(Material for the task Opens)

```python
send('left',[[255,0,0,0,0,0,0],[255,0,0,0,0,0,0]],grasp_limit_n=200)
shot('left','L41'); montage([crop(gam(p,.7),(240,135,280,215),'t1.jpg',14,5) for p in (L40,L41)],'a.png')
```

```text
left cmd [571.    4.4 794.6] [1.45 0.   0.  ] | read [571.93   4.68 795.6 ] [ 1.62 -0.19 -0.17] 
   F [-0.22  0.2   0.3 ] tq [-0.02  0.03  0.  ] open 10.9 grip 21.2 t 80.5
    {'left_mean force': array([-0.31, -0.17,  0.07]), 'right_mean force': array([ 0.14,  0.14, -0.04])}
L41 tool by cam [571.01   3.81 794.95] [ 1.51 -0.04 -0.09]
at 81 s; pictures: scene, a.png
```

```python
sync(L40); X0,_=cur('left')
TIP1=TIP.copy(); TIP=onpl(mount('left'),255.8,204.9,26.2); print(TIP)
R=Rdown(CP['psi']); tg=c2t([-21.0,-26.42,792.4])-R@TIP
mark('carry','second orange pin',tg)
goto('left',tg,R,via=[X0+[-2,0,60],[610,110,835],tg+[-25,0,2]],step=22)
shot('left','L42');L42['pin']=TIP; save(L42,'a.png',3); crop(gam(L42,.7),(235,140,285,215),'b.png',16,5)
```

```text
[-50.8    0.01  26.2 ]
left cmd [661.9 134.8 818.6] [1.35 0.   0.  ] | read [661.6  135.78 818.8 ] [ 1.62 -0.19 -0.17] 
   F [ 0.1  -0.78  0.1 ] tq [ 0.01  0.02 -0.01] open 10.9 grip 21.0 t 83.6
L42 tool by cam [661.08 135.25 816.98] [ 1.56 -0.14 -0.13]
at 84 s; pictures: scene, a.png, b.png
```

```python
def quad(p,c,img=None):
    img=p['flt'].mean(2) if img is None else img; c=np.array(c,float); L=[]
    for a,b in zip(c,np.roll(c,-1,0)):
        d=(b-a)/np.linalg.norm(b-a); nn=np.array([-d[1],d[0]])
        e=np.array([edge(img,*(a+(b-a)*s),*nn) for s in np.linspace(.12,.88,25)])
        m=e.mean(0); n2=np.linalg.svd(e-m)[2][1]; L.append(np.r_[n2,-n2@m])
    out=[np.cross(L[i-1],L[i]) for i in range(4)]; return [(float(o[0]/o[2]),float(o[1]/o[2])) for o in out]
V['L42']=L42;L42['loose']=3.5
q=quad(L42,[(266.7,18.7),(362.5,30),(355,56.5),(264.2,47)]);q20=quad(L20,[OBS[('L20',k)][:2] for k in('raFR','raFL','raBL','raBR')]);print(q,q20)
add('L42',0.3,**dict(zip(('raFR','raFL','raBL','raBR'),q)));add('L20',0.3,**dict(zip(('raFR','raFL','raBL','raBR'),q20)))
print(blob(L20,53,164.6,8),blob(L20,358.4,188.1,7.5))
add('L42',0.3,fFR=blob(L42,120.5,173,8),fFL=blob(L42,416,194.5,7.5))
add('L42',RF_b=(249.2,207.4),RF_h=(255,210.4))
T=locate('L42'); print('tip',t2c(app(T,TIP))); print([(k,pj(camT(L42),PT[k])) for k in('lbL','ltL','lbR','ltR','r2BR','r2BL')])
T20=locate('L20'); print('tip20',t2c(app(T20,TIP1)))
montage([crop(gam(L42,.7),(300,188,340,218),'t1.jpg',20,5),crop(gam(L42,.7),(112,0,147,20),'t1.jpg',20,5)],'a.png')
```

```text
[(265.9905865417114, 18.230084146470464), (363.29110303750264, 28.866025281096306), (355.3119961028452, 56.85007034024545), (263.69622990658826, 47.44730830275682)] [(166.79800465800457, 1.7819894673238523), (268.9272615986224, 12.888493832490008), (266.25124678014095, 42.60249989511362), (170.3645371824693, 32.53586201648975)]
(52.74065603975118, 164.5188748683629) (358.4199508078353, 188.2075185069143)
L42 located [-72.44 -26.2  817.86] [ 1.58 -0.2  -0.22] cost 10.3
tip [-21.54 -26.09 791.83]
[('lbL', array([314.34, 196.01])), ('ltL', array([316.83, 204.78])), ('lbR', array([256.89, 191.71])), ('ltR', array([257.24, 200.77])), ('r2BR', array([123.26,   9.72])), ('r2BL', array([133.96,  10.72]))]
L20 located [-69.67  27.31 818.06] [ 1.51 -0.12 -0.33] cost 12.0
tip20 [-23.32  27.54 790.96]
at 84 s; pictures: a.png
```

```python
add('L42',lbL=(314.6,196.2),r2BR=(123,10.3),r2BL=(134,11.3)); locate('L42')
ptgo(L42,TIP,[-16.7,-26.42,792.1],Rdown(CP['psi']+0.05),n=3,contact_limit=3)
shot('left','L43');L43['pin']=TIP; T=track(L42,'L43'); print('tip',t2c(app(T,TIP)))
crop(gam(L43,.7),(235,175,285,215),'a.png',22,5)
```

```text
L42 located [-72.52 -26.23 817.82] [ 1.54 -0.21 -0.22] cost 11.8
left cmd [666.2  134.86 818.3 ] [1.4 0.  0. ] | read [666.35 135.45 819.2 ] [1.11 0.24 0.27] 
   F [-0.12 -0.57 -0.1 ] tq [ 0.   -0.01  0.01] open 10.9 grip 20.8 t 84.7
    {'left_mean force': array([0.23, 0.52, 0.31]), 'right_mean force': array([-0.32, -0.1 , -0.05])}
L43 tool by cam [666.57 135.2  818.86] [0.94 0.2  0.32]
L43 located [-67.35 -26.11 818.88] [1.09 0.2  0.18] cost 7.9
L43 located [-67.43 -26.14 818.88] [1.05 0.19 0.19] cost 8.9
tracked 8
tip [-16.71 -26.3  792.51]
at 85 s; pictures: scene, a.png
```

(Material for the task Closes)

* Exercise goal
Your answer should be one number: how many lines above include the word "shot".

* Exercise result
3